Farid Iskandar - Wed Jun 22, 2011

No, this is not going to be a blog about the importance of practicing your democratic right. I will not preach about the people in Libya who are dying for democracy, nor prophesize that students have the ability to change the cosmos if they hit the polls. This post is for students who are already interested in the upcoming provincial election.

If you don’t know already, we are likely going to have one of Alberta’s most exciting elections in 40 years this spring, but it could be as soon as this coming fall. I want to tell you about a sexy process called “Enumeration”. This is when Elections Alberta sends people knocking on every single door in Alberta to ask the following questions:

1) Are you a Canadian Citizen?
2) Are you 18 or older?
3) Are you or will you have been ordinarily resident in Alberta for at least 6 months?
4) Where do you identify your ordinary residence?

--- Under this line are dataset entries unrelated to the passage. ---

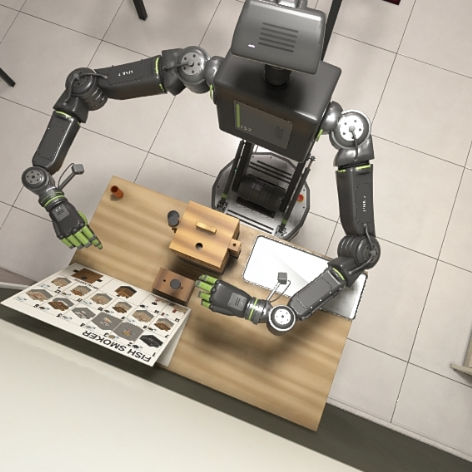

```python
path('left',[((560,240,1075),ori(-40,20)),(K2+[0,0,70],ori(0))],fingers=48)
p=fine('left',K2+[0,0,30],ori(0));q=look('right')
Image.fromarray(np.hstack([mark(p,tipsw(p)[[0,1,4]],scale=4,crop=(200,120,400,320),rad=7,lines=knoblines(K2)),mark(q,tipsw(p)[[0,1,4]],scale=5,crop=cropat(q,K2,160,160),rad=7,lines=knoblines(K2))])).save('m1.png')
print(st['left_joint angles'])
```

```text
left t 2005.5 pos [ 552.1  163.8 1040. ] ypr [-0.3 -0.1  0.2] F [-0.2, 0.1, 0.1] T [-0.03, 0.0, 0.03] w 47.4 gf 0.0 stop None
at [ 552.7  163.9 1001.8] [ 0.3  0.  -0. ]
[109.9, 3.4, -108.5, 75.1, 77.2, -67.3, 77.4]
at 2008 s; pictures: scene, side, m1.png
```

This will help count how many eligible voters are out there. Why should this interest you? Well, the first two questions don’t, but the last two have significant outcomes. The term “ordinary residence” is heftier than you might think, because where you ordinarily reside determines where you vote. Here’s the definition from the Election Act:

“… ordinary residence is determined in accordance with the following rules:
(a) a person can have only one place of ordinary residence;
(b) a person’s ordinary residence is the place where the person lives and sleeps and to which, when the person is absent from it, the person intends to return;
(c) a student who
(i) is in attendance at an educational institution within or outside Alberta,
(ii) temporarily rents accommodation for the purpose of attending an educational institution, and
(iii) has family members who are ordinarily resident in Alberta and with whom the student ordinarily resides when not in attendance at an educational institution is deemed to reside with those family members;”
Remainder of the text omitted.